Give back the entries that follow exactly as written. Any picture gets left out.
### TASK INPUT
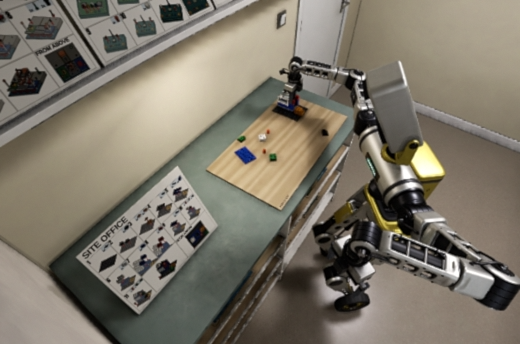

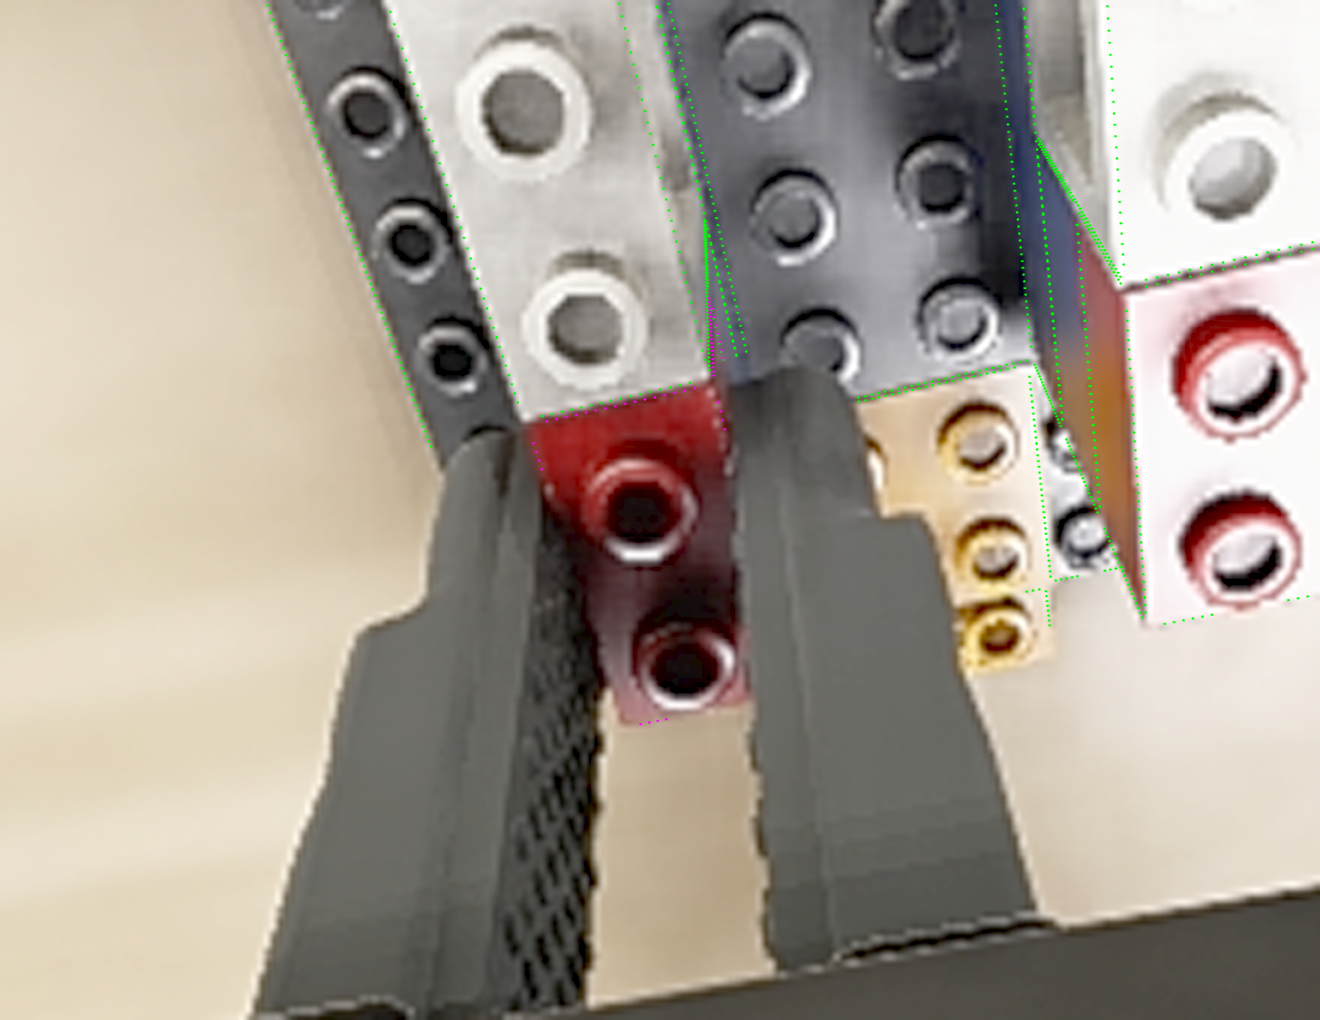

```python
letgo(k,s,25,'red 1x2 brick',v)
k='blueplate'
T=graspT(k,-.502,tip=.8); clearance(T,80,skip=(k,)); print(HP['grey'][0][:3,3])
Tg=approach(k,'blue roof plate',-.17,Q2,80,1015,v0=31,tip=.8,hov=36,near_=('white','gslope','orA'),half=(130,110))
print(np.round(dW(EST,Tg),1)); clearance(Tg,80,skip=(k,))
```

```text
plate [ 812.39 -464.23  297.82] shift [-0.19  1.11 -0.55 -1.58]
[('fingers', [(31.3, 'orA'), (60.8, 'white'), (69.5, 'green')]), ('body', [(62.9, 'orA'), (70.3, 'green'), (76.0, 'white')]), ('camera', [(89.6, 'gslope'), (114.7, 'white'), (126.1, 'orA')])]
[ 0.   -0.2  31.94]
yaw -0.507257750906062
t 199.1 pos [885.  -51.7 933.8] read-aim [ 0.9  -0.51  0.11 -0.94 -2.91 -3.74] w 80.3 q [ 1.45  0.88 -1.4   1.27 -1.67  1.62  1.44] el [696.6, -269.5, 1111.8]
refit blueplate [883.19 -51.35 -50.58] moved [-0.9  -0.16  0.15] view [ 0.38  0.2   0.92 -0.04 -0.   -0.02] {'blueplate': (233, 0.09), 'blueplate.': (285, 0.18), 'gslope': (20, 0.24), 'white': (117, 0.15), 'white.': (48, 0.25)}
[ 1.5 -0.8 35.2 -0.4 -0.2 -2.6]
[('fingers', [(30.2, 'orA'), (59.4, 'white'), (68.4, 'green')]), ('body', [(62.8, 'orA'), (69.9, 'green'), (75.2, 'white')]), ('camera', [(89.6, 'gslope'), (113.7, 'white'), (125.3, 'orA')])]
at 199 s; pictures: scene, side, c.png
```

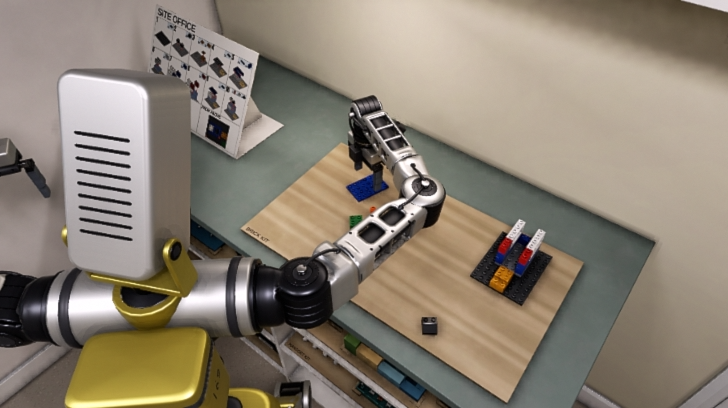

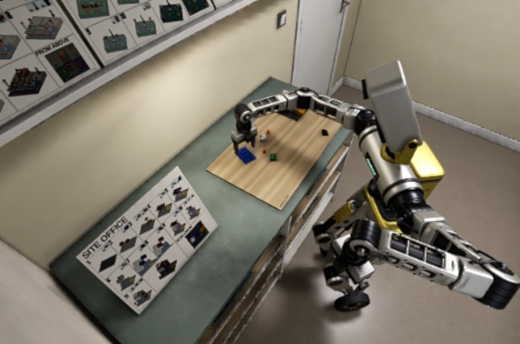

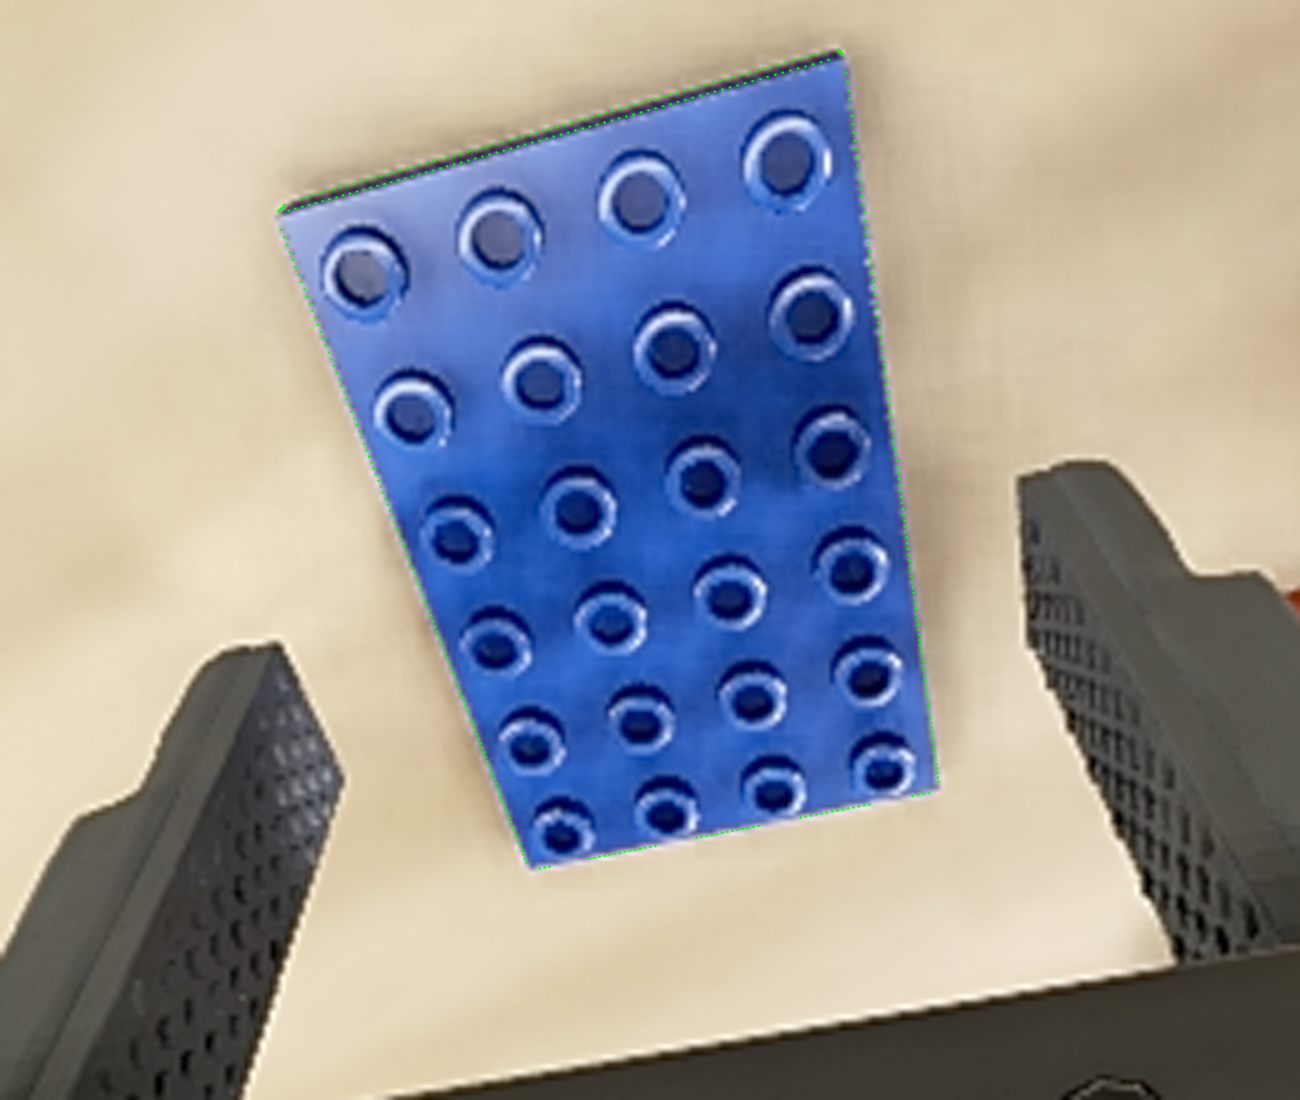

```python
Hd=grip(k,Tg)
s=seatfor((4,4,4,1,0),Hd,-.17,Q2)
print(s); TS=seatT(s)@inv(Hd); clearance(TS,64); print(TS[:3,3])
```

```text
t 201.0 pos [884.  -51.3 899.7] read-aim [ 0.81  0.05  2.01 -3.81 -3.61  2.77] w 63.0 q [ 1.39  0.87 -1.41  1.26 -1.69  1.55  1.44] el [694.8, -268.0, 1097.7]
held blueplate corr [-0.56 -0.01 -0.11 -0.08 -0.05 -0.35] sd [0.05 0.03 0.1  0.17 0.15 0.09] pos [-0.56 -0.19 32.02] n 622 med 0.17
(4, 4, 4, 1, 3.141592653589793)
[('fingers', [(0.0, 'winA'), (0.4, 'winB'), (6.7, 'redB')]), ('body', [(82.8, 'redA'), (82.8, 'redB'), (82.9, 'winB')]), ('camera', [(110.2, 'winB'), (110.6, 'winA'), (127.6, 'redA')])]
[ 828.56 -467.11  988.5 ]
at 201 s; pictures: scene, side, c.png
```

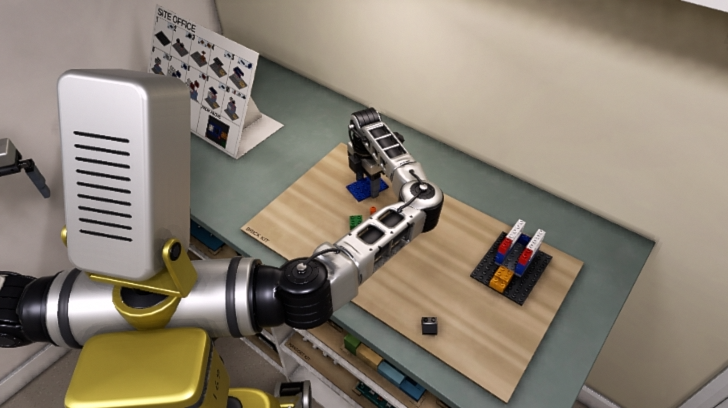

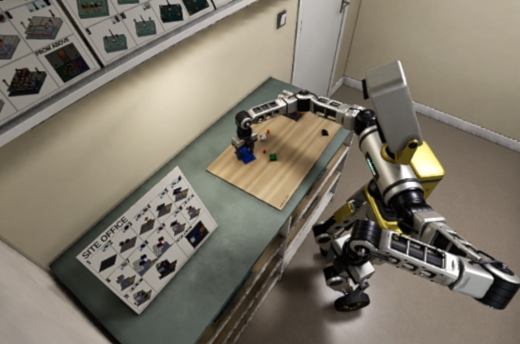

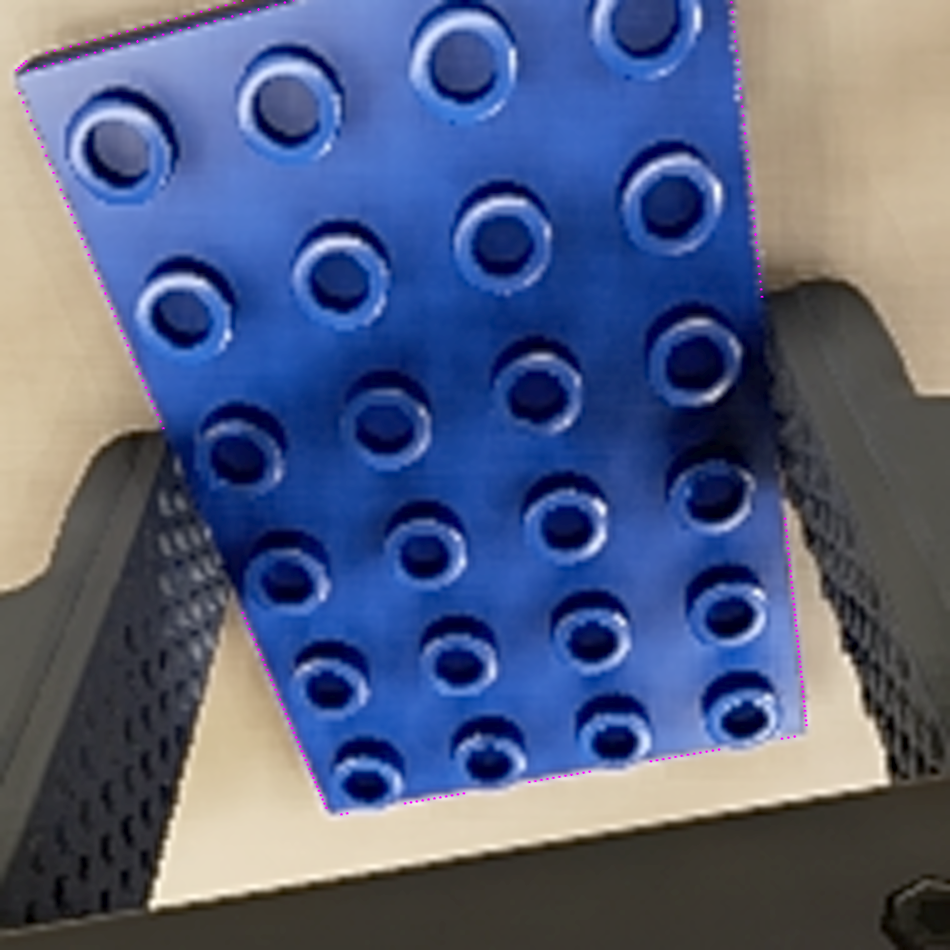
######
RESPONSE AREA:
```python
letgo(k,s,25,'red 1x2 brick',v)
k='blueplate'
T=graspT(k,-.502,tip=.8); clearance(T,80,skip=(k,)); print(HP['grey'][0][:3,3])
Tg=approach(k,'blue roof plate',-.17,Q2,80,1015,v0=31,tip=.8,hov=36,near_=('white','gslope','orA'),half=(130,110))
print(np.round(dW(EST,Tg),1)); clearance(Tg,80,skip=(k,))
```

```text
plate [ 812.39 -464.23  297.82] shift [-0.19  1.11 -0.55 -1.58]
[('fingers', [(31.3, 'orA'), (60.8, 'white'), (69.5, 'green')]), ('body', [(62.9, 'orA'), (70.3, 'green'), (76.0, 'white')]), ('camera', [(89.6, 'gslope'), (114.7, 'white'), (126.1, 'orA')])]
[ 0.   -0.2  31.94]
yaw -0.507257750906062
t 199.1 pos [885.  -51.7 933.8] read-aim [ 0.9  -0.51  0.11 -0.94 -2.91 -3.74] w 80.3 q [ 1.45  0.88 -1.4   1.27 -1.67  1.62  1.44] el [696.6, -269.5, 1111.8]
refit blueplate [883.19 -51.35 -50.58] moved [-0.9  -0.16  0.15] view [ 0.38  0.2   0.92 -0.04 -0.   -0.02] {'blueplate': (233, 0.09), 'blueplate.': (285, 0.18), 'gslope': (20, 0.24), 'white': (117, 0.15), 'white.': (48, 0.25)}
[ 1.5 -0.8 35.2 -0.4 -0.2 -2.6]
[('fingers', [(30.2, 'orA'), (59.4, 'white'), (68.4, 'green')]), ('body', [(62.8, 'orA'), (69.9, 'green'), (75.2, 'white')]), ('camera', [(89.6, 'gslope'), (113.7, 'white'), (125.3, 'orA')])]
at 199 s; pictures: scene, side, c.png
```




```python
Hd=grip(k,Tg)
s=seatfor((4,4,4,1,0),Hd,-.17,Q2)
print(s); TS=seatT(s)@inv(Hd); clearance(TS,64); print(TS[:3,3])
```

```text
t 201.0 pos [884.  -51.3 899.7] read-aim [ 0.81  0.05  2.01 -3.81 -3.61  2.77] w 63.0 q [ 1.39  0.87 -1.41  1.26 -1.69  1.55  1.44] el [694.8, -268.0, 1097.7]
held blueplate corr [-0.56 -0.01 -0.11 -0.08 -0.05 -0.35] sd [0.05 0.03 0.1  0.17 0.15 0.09] pos [-0.56 -0.19 32.02] n 622 med 0.17
(4, 4, 4, 1, 3.141592653589793)
[('fingers', [(0.0, 'winA'), (0.4, 'winB'), (6.7, 'redB')]), ('body', [(82.8, 'redA'), (82.8, 'redB'), (82.9, 'winB')]), ('camera', [(110.2, 'winB'), (110.6, 'winA'), (127.6, 'redA')])]
[ 828.56 -467.11  988.5 ]
at 201 s; pictures: scene, side, c.png
```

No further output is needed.